The attention and the effective delivery of key information proved the blog’s value to growers and staff, suggested Sheahan. “

The results helped establish the blog as a legitimate way to get information out to growers and continue to establish us as market leaders and advanced agronomists in our area.”

Local Focus, National Reach

The local market is the focal point of the blog. “We have 60 to 70 out of the total of 85 to 90 followers, who represent the majority of our larger customers,” said Bennett. “We try not to put too much in a post, but suggest they contact their agronomist for more information. Customers will reference the blog, so we know they are reading it.

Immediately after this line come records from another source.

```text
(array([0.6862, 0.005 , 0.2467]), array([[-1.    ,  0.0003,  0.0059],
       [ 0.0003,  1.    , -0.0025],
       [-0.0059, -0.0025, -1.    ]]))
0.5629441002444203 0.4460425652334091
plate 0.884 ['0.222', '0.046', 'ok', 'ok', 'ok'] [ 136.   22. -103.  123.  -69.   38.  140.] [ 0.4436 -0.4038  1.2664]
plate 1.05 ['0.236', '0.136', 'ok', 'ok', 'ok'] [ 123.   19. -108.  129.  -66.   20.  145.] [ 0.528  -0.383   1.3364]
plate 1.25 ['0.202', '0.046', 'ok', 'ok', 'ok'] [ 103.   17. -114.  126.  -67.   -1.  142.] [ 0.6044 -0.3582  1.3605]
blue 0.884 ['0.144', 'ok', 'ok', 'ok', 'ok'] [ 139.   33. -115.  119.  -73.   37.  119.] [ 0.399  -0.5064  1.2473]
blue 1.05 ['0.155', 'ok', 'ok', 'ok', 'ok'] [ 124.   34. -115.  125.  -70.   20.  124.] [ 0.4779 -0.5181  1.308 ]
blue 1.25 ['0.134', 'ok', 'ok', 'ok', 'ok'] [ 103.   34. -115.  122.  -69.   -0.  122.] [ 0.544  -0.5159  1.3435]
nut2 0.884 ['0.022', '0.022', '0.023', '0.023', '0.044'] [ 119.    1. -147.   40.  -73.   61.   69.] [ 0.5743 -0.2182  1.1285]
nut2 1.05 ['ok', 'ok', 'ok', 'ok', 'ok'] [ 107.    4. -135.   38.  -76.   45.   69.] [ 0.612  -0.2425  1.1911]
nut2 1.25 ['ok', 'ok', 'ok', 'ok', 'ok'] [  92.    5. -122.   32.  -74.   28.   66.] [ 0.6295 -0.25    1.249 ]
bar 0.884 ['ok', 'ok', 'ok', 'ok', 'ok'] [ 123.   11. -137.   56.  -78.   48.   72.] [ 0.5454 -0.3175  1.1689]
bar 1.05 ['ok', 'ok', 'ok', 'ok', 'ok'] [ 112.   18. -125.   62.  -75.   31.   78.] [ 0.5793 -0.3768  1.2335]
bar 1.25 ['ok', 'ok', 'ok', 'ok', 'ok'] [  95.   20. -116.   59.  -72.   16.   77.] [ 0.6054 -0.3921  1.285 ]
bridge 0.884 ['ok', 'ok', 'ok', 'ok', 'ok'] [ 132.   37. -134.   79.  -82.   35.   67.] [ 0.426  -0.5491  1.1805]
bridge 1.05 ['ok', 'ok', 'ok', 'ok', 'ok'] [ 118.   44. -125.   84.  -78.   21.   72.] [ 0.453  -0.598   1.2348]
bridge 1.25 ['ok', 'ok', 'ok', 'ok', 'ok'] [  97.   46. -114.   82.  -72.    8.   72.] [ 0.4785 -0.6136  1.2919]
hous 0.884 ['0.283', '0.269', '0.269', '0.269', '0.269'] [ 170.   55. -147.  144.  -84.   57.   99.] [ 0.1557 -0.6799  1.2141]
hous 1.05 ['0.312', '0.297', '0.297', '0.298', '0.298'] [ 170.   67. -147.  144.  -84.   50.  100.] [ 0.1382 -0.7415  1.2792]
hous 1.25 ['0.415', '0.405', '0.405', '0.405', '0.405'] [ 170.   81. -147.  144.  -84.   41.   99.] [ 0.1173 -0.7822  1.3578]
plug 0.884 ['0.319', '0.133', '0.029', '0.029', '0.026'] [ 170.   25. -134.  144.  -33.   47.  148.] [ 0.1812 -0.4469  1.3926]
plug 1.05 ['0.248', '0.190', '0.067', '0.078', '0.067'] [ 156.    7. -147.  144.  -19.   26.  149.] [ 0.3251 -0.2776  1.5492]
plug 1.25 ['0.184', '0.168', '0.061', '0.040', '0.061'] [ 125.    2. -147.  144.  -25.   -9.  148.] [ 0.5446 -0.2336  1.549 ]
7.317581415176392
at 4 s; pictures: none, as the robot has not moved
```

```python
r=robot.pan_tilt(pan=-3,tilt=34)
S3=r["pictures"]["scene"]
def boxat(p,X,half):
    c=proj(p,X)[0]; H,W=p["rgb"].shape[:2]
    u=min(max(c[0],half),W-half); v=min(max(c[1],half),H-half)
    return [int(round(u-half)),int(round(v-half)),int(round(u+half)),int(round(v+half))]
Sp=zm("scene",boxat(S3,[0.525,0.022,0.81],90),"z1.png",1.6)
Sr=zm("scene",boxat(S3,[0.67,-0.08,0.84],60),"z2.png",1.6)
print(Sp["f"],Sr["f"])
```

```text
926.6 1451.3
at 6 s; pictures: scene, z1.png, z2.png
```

Some will ask for follow-up all the time, and others ask occasionally.”

Focusing locally in the Willamette Valley hasn’t limited the reach of the blog, which gets hits from around the world. “Using Google Analytics, we can monitor what posts are most visited, where viewers are coming from and more,” said Sheahan.

Staff does follow certain guidelines. Rates are never discussed. Neither are specific recommendations, much less any off-label research. Vendors are not allowed to use the blog as a sales point.

The blog is also not a cheerleader for agriculture or the industry. Neither Dannen nor Bennett sees their role as  peaking to urban audiences on behalf of agriculture.

As a result, the Tangent blog may offer the best kind of promotion of agriculture to a non-farm audience. It allows farm and nonfarm viewers alike to see and understand what a professional agronomy staff does.

“Through our blog and our community outreach locally to schools and other groups, we try to show good stewardship,” said Bennett. “Through our work, we try to show that we are good stewards of the land. 

That is as much a message for our customers as for anyone else.”